Terry Laughlin's Blog, page 26
February 1, 2014
Why I Count Strokes the Conscious (‘Hard’) Way
Earlier this month, TI Coach (and ‘Head Librarian’ of the TI Swim Academy) Mat Hudson wrote a blog titled Why Count Strokes?
I urge you to read it — all the way through. It’s packed with invaluable insight and clear, compelling explanation. At the top, Mat enumerates his reasons for counting strokes. My favorites include:
Counting strokes is the first, basic form of objective feedback I can learn and master
It reveals the first critical feature of swimming speed and swimming efficiency.
I can do it myself
I can immediately connect any technique changes I make to an effect on stroke count
No batteries required
Halfway down the page, Mat poses the question of whether we should use a ‘device’ to track stroke count. After all there are numerous watches these days that will take care of counting for you.
Counting ‘au naturel’ — in your head — is harder, as Mat acknowledges: Just because it is hard to do at first, don’t be intimidated by the work you need to do to develop the habit.
I’ve made the same choice.
Actually, there wasn’t a choice when I started counting–in 1972 as a college senior. No one had suggested I count strokes, but I thought–as long as I could–why not?
The only information to be had about the repeats we did in training came after I stopped swimming and looked at the pace clock. As we did at least one 800-yard swim in every workout, a times that could mean waiting 9 or more minutes to get feedback. I began counting strokes because I thought it might be better to have some kind of feedback every lap — i.e. every 16 to 18 seconds.

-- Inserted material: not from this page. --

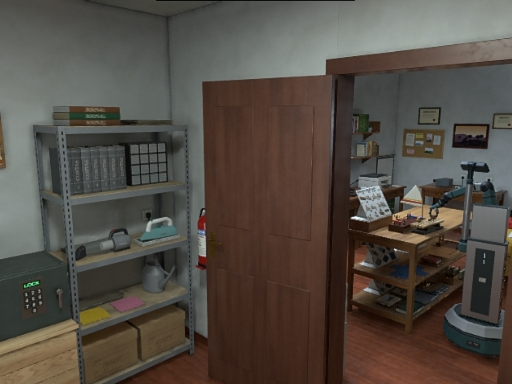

Almost 40 years later I got a watch which could record stroke count, length, and rate during a swim. At the push of a button, I could review all that data immediately after a swim. I enjoyed playing with my new toy for a week or two but, after using it no more than 8 or 10 times, I lost interest and went back to counting the hard/conscious way.
Why? For the same reason I’d started counting 40 years earlier. The watch gave a lot more detailed feedback than the pace clock, but still wouldn’t deliver it until after I finished swimming. I want feedback throughout my swim. So I count strokes. Always. In fact, it’s become such a habit, it’s sometimes hard for me to turn off the ‘automatic counter’ in my head.
That’s good. It means that after years of counting, the act of doing so requires so little ‘brainpower’ that I have a lot of free space. For sequencing through internal, external, and visualizing focal points. For noticing subtle changes in my stroke. For tracking my finishing and sendoff time, while doing more complex forms of interval repeats. Etc.
Here are a few more reasons (of many) why I prefer to count myself:
1) Conscious counting is a way of staying present with my swimming. It acts like a mantra, converting any lap into a moving meditation.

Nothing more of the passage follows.